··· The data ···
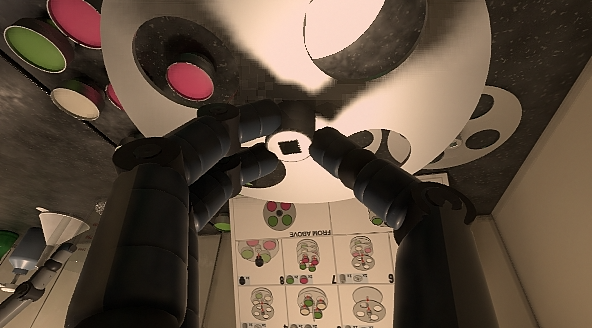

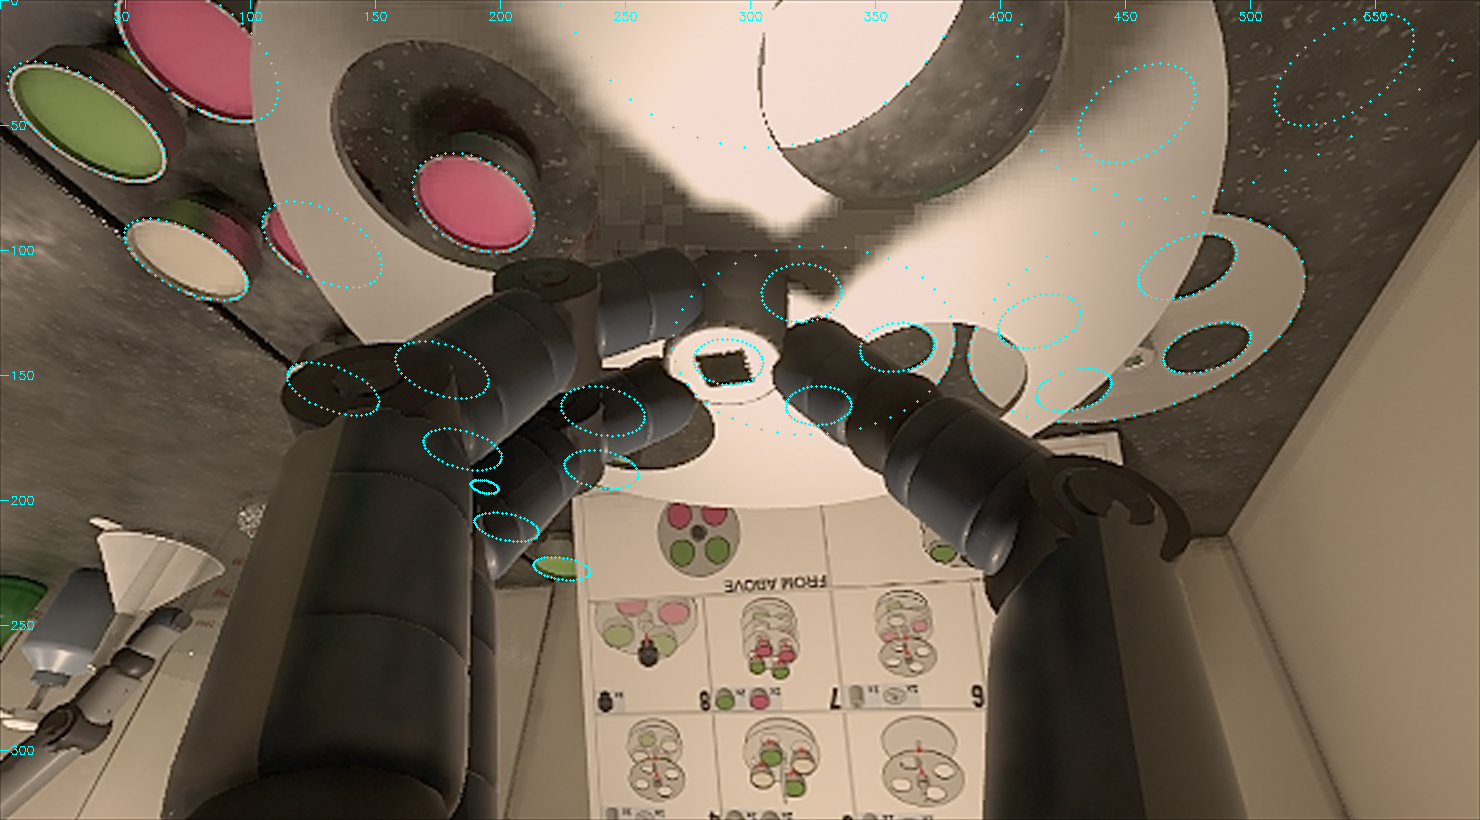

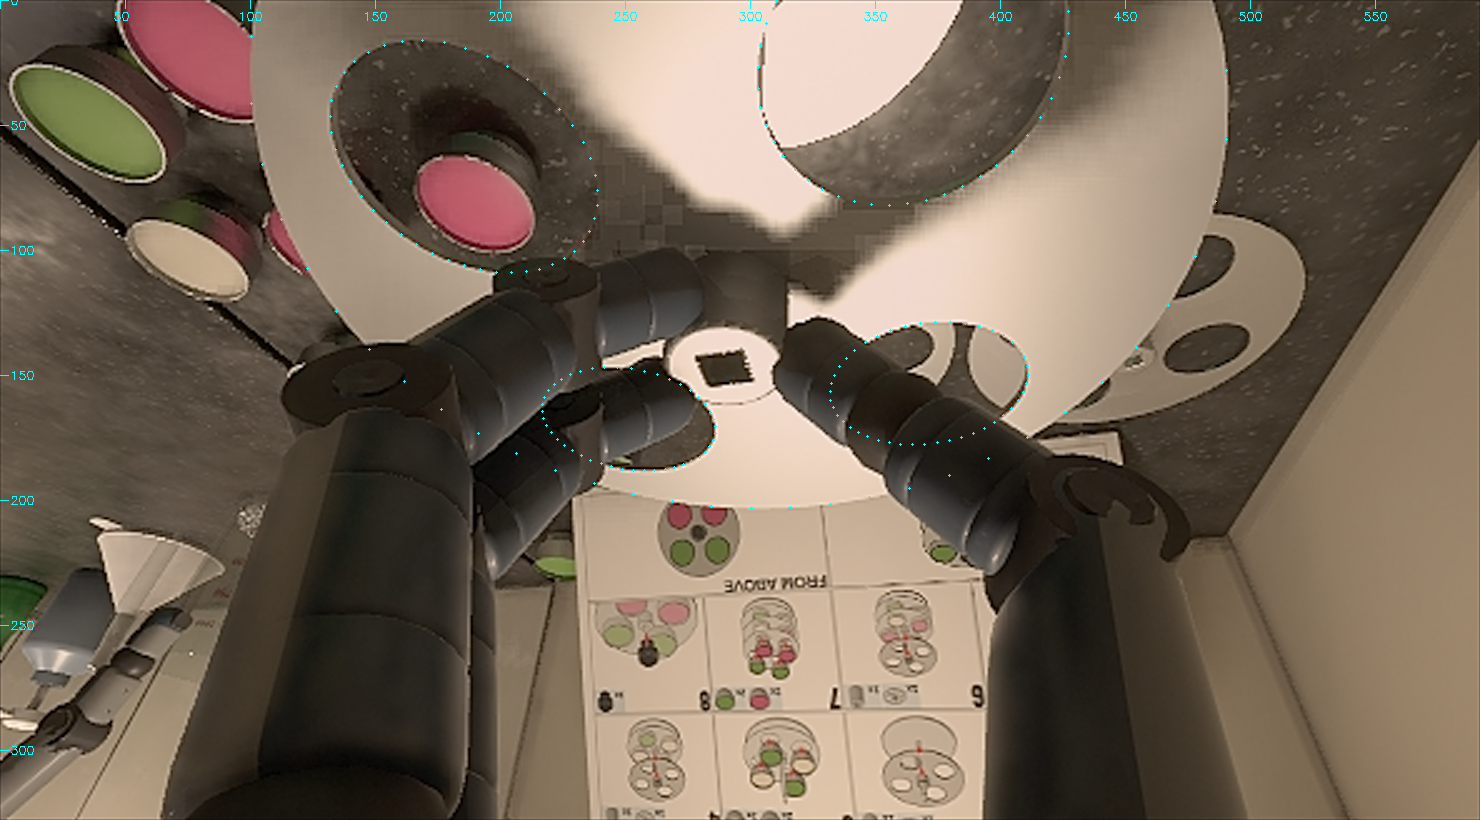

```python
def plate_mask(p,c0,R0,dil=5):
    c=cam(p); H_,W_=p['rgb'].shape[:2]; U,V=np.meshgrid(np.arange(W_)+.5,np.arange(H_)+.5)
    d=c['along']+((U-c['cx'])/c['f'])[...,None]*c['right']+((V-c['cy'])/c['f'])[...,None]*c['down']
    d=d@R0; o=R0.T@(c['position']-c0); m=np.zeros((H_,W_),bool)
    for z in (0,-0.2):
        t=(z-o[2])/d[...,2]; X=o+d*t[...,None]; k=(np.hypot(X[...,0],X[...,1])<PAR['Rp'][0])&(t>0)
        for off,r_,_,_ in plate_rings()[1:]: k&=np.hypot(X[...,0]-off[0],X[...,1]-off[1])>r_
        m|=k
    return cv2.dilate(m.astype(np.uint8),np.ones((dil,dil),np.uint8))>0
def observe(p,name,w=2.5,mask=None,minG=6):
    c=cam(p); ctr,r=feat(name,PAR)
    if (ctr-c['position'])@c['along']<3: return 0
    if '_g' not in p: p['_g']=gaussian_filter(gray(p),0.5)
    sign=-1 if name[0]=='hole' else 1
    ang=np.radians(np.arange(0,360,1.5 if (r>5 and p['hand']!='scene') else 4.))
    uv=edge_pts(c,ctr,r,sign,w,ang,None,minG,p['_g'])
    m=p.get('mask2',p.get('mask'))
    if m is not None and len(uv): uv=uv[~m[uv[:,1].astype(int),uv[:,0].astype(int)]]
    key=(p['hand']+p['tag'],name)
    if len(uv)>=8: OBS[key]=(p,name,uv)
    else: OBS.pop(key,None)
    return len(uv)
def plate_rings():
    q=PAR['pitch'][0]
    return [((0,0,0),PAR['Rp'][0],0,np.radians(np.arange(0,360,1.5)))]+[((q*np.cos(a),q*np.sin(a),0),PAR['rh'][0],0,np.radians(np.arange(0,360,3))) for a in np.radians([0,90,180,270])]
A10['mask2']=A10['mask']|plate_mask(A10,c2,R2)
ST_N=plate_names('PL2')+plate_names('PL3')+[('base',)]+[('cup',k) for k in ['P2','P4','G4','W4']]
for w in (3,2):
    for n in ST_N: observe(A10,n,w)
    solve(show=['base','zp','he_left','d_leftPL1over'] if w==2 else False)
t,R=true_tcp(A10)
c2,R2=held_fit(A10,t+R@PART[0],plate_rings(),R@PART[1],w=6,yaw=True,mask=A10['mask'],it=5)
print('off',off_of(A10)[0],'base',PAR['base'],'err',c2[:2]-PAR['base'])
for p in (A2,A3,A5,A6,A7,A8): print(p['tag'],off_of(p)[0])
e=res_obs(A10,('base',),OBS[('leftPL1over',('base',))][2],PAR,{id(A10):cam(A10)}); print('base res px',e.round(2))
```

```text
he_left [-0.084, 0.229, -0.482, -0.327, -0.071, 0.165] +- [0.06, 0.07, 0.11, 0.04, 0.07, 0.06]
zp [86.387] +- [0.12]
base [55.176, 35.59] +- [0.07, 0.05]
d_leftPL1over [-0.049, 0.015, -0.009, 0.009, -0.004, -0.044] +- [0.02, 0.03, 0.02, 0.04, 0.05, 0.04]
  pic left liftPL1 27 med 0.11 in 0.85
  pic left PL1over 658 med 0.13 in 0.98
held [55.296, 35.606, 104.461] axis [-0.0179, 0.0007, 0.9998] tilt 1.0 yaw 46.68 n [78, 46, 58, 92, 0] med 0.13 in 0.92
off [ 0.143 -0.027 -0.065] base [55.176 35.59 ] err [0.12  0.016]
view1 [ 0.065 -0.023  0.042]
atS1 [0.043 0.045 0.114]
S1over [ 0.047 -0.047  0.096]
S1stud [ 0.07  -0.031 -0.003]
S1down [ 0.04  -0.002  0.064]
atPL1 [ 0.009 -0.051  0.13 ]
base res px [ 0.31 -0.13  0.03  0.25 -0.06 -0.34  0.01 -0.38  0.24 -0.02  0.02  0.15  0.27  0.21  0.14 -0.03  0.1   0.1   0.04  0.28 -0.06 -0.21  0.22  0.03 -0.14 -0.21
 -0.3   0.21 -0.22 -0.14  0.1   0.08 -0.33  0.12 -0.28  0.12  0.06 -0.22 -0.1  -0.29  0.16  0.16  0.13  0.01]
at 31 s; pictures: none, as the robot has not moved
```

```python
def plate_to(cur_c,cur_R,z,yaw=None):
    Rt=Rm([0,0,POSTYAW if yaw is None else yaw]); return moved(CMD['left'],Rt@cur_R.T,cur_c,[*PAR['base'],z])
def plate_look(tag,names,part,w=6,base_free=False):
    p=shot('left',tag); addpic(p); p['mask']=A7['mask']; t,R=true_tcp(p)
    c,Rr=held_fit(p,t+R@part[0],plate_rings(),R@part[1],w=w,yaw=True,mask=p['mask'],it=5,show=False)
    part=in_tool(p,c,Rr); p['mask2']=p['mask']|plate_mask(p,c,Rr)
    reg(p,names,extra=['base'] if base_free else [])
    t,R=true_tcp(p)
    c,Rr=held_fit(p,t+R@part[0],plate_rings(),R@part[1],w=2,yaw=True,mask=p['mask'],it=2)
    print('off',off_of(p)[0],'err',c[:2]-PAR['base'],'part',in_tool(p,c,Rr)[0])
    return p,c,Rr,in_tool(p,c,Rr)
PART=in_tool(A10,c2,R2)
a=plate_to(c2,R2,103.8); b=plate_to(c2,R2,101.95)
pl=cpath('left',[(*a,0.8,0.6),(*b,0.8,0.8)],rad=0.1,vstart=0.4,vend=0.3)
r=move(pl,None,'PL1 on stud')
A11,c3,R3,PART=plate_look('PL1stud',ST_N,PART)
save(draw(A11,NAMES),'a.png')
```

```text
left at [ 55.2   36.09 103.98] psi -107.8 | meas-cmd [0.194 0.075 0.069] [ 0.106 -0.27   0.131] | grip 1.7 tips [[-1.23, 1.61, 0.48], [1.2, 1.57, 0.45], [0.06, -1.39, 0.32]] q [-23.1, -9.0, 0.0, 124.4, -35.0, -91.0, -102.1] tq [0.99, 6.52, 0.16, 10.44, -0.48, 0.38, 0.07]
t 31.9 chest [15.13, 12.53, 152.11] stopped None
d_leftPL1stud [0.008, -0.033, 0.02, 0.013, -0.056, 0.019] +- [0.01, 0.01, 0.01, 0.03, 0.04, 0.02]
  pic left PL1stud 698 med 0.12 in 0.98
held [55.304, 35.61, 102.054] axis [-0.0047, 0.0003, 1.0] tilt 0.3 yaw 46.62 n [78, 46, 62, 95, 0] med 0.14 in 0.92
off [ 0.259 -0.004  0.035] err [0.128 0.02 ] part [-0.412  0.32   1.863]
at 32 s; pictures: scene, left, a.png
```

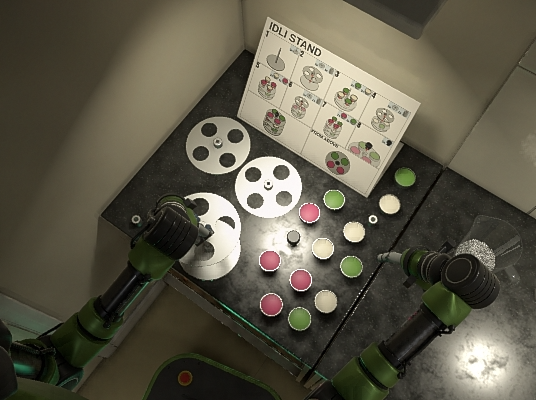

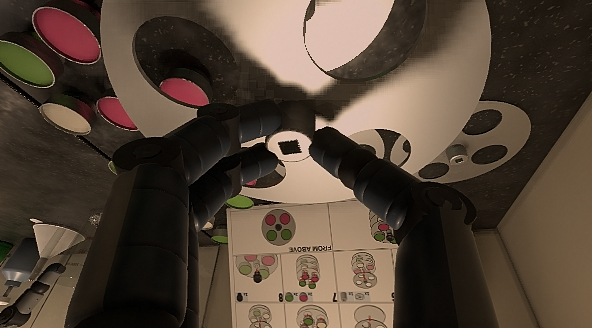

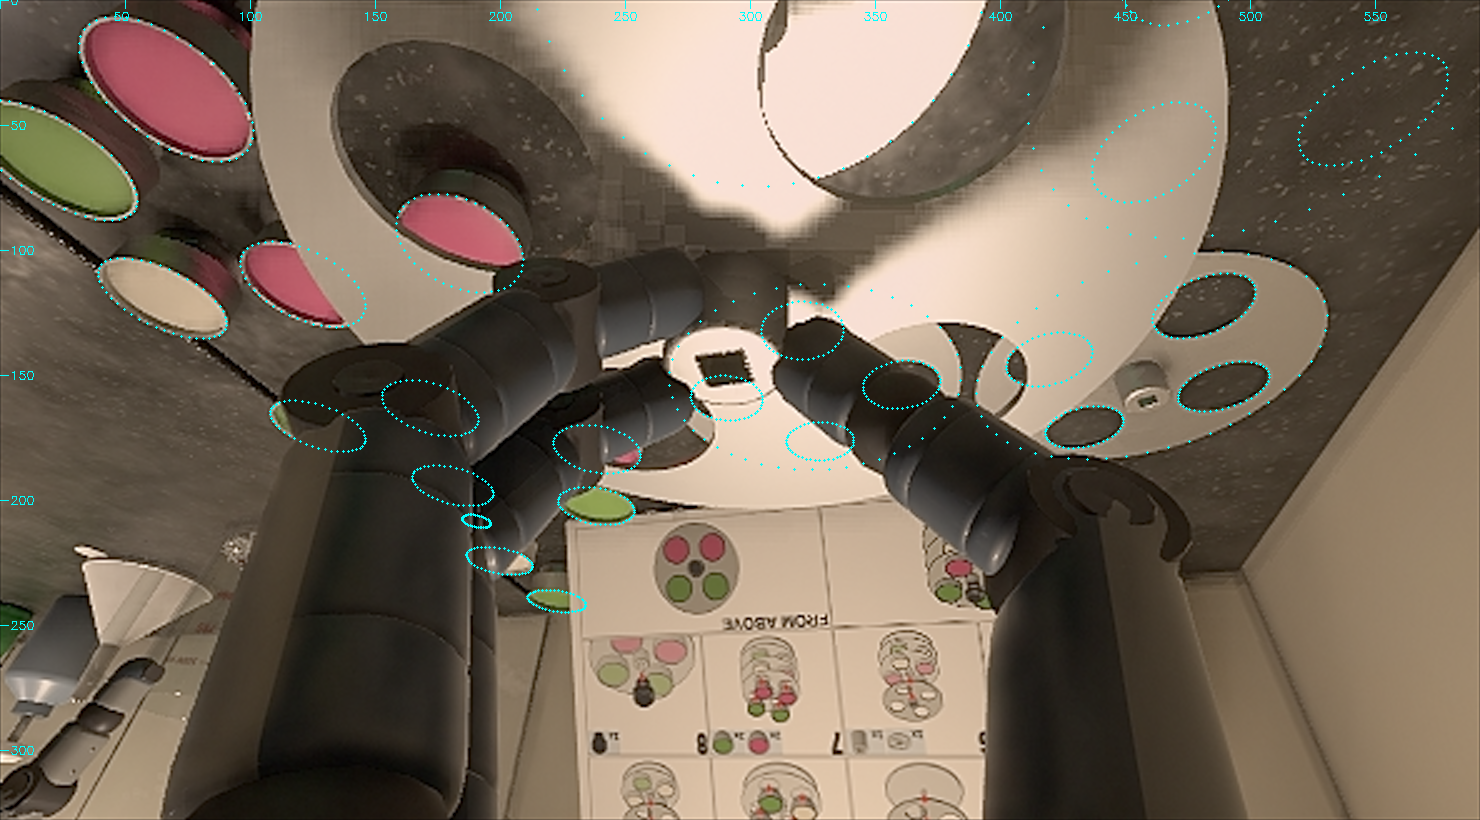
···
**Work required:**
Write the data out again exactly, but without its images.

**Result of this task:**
```python
def plate_mask(p,c0,R0,dil=5):
    c=cam(p); H_,W_=p['rgb'].shape[:2]; U,V=np.meshgrid(np.arange(W_)+.5,np.arange(H_)+.5)
    d=c['along']+((U-c['cx'])/c['f'])[...,None]*c['right']+((V-c['cy'])/c['f'])[...,None]*c['down']
    d=d@R0; o=R0.T@(c['position']-c0); m=np.zeros((H_,W_),bool)
    for z in (0,-0.2):
        t=(z-o[2])/d[...,2]; X=o+d*t[...,None]; k=(np.hypot(X[...,0],X[...,1])<PAR['Rp'][0])&(t>0)
        for off,r_,_,_ in plate_rings()[1:]: k&=np.hypot(X[...,0]-off[0],X[...,1]-off[1])>r_
        m|=k
    return cv2.dilate(m.astype(np.uint8),np.ones((dil,dil),np.uint8))>0
def observe(p,name,w=2.5,mask=None,minG=6):
    c=cam(p); ctr,r=feat(name,PAR)
    if (ctr-c['position'])@c['along']<3: return 0
    if '_g' not in p: p['_g']=gaussian_filter(gray(p),0.5)
    sign=-1 if name[0]=='hole' else 1
    ang=np.radians(np.arange(0,360,1.5 if (r>5 and p['hand']!='scene') else 4.))
    uv=edge_pts(c,ctr,r,sign,w,ang,None,minG,p['_g'])
    m=p.get('mask2',p.get('mask'))
    if m is not None and len(uv): uv=uv[~m[uv[:,1].astype(int),uv[:,0].astype(int)]]
    key=(p['hand']+p['tag'],name)
    if len(uv)>=8: OBS[key]=(p,name,uv)
    else: OBS.pop(key,None)
    return len(uv)
def plate_rings():
    q=PAR['pitch'][0]
    return [((0,0,0),PAR['Rp'][0],0,np.radians(np.arange(0,360,1.5)))]+[((q*np.cos(a),q*np.sin(a),0),PAR['rh'][0],0,np.radians(np.arange(0,360,3))) for a in np.radians([0,90,180,270])]
A10['mask2']=A10['mask']|plate_mask(A10,c2,R2)
ST_N=plate_names('PL2')+plate_names('PL3')+[('base',)]+[('cup',k) for k in ['P2','P4','G4','W4']]
for w in (3,2):
    for n in ST_N: observe(A10,n,w)
    solve(show=['base','zp','he_left','d_leftPL1over'] if w==2 else False)
t,R=true_tcp(A10)
c2,R2=held_fit(A10,t+R@PART[0],plate_rings(),R@PART[1],w=6,yaw=True,mask=A10['mask'],it=5)
print('off',off_of(A10)[0],'base',PAR['base'],'err',c2[:2]-PAR['base'])
for p in (A2,A3,A5,A6,A7,A8): print(p['tag'],off_of(p)[0])
e=res_obs(A10,('base',),OBS[('leftPL1over',('base',))][2],PAR,{id(A10):cam(A10)}); print('base res px',e.round(2))
```

```text
he_left [-0.084, 0.229, -0.482, -0.327, -0.071, 0.165] +- [0.06, 0.07, 0.11, 0.04, 0.07, 0.06]
zp [86.387] +- [0.12]
base [55.176, 35.59] +- [0.07, 0.05]
d_leftPL1over [-0.049, 0.015, -0.009, 0.009, -0.004, -0.044] +- [0.02, 0.03, 0.02, 0.04, 0.05, 0.04]
  pic left liftPL1 27 med 0.11 in 0.85
  pic left PL1over 658 med 0.13 in 0.98
held [55.296, 35.606, 104.461] axis [-0.0179, 0.0007, 0.9998] tilt 1.0 yaw 46.68 n [78, 46, 58, 92, 0] med 0.13 in 0.92
off [ 0.143 -0.027 -0.065] base [55.176 35.59 ] err [0.12  0.016]
view1 [ 0.065 -0.023  0.042]
atS1 [0.043 0.045 0.114]
S1over [ 0.047 -0.047  0.096]
S1stud [ 0.07  -0.031 -0.003]
S1down [ 0.04  -0.002  0.064]
atPL1 [ 0.009 -0.051  0.13 ]
base res px [ 0.31 -0.13  0.03  0.25 -0.06 -0.34  0.01 -0.38  0.24 -0.02  0.02  0.15  0.27  0.21  0.14 -0.03  0.1   0.1   0.04  0.28 -0.06 -0.21  0.22  0.03 -0.14 -0.21
 -0.3   0.21 -0.22 -0.14  0.1   0.08 -0.33  0.12 -0.28  0.12  0.06 -0.22 -0.1  -0.29  0.16  0.16  0.13  0.01]
at 31 s; pictures: none, as the robot has not moved
```

```python
def plate_to(cur_c,cur_R,z,yaw=None):
    Rt=Rm([0,0,POSTYAW if yaw is None else yaw]); return moved(CMD['left'],Rt@cur_R.T,cur_c,[*PAR['base'],z])
def plate_look(tag,names,part,w=6,base_free=False):
    p=shot('left',tag); addpic(p); p['mask']=A7['mask']; t,R=true_tcp(p)
    c,Rr=held_fit(p,t+R@part[0],plate_rings(),R@part[1],w=w,yaw=True,mask=p['mask'],it=5,show=False)
    part=in_tool(p,c,Rr); p['mask2']=p['mask']|plate_mask(p,c,Rr)
    reg(p,names,extra=['base'] if base_free else [])
    t,R=true_tcp(p)
    c,Rr=held_fit(p,t+R@part[0],plate_rings(),R@part[1],w=2,yaw=True,mask=p['mask'],it=2)
    print('off',off_of(p)[0],'err',c[:2]-PAR['base'],'part',in_tool(p,c,Rr)[0])
    return p,c,Rr,in_tool(p,c,Rr)
PART=in_tool(A10,c2,R2)
a=plate_to(c2,R2,103.8); b=plate_to(c2,R2,101.95)
pl=cpath('left',[(*a,0.8,0.6),(*b,0.8,0.8)],rad=0.1,vstart=0.4,vend=0.3)
r=move(pl,None,'PL1 on stud')
A11,c3,R3,PART=plate_look('PL1stud',ST_N,PART)
save(draw(A11,NAMES),'a.png')
```

```text
left at [ 55.2   36.09 103.98] psi -107.8 | meas-cmd [0.194 0.075 0.069] [ 0.106 -0.27   0.131] | grip 1.7 tips [[-1.23, 1.61, 0.48], [1.2, 1.57, 0.45], [0.06, -1.39, 0.32]] q [-23.1, -9.0, 0.0, 124.4, -35.0, -91.0, -102.1] tq [0.99, 6.52, 0.16, 10.44, -0.48, 0.38, 0.07]
t 31.9 chest [15.13, 12.53, 152.11] stopped None
d_leftPL1stud [0.008, -0.033, 0.02, 0.013, -0.056, 0.019] +- [0.01, 0.01, 0.01, 0.03, 0.04, 0.02]
  pic left PL1stud 698 med 0.12 in 0.98
held [55.304, 35.61, 102.054] axis [-0.0047, 0.0003, 1.0] tilt 0.3 yaw 46.62 n [78, 46, 62, 95, 0] med 0.14 in 0.92
off [ 0.259 -0.004  0.035] err [0.128 0.02 ] part [-0.412  0.32   1.863]
at 32 s; pictures: scene, left, a.png
```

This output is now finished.